The Minister of Transport, Infrastructure and Communities wants to yell me down. Canadians should know that when a member is trying to speak and a minister is trying to yell him down, he must be on the right track. I know I am on the right track. The minister is now very animated. I am glad he is entertained.
The fact is the Conservatives promised, during the election campaign, to never tax income trusts. Then they turned around and levied a 31.5% tax on income trusts. This affected about 2.5 million Canadians, many of whom are seniors, and their retirement nest eggs were attacked. That is shameful of the government. Even the Prime Minister, when he circulated a piece of literature during the last election, said that by far the greatest fraud was a promise not kept.
Halloween was a scary night for seniors who did not know whether they would be able to survive on what was left of their hard-earned retirement savings.

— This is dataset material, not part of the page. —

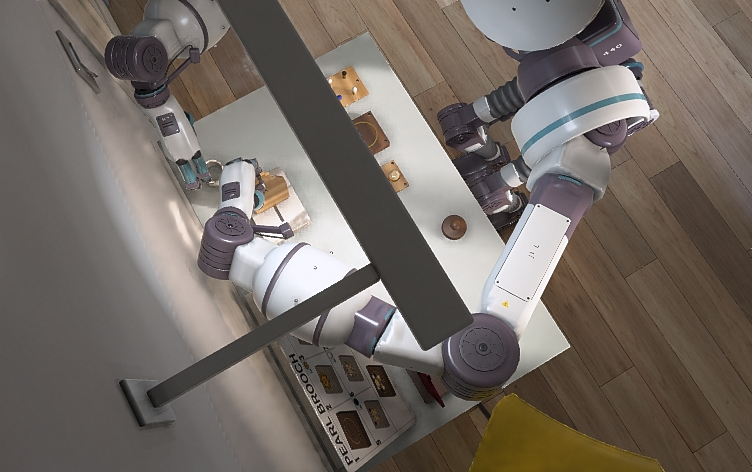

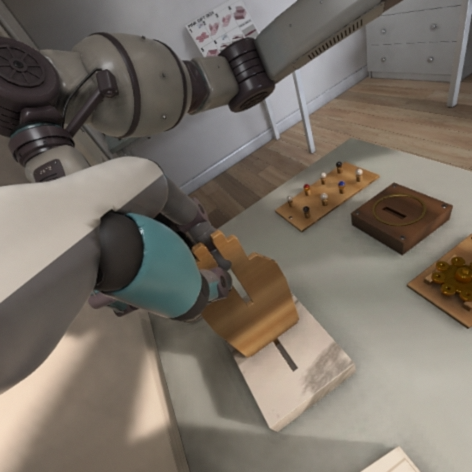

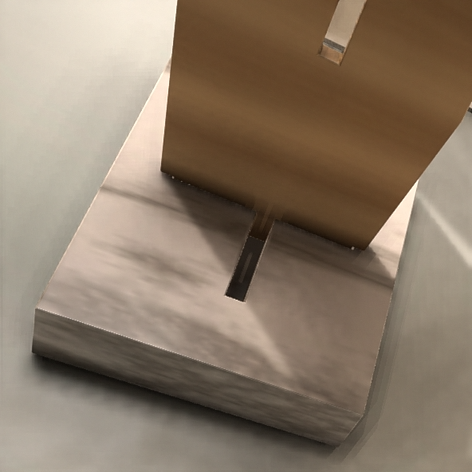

It was a scary night for those people who did not have anything but those income trusts and all of a sudden their equity was gone. It was a scary time for people who did not know they could not trust the government. They made decisions based on that trust.
The government interfered with the marketplace. It hurt Canadians, mostly seniors. It touched at the very core of integrity and credibility of government. Those are the things of which Canadians should be scared.
That government has a terrible record, whether it is on basic things like saying it actually reduced taxes when in fact it increased personal income taxes or other things. The Conservatives think that just because it was a budget implementation item or a mini budget that it is not law until that implementation bill actually passes.
I can tell them that if they want to apply those kinds of rules, we are presently talking about the 2007 budget implementation bill, and none of it is law in Canada until it passes. They should not take credit for something that is not law.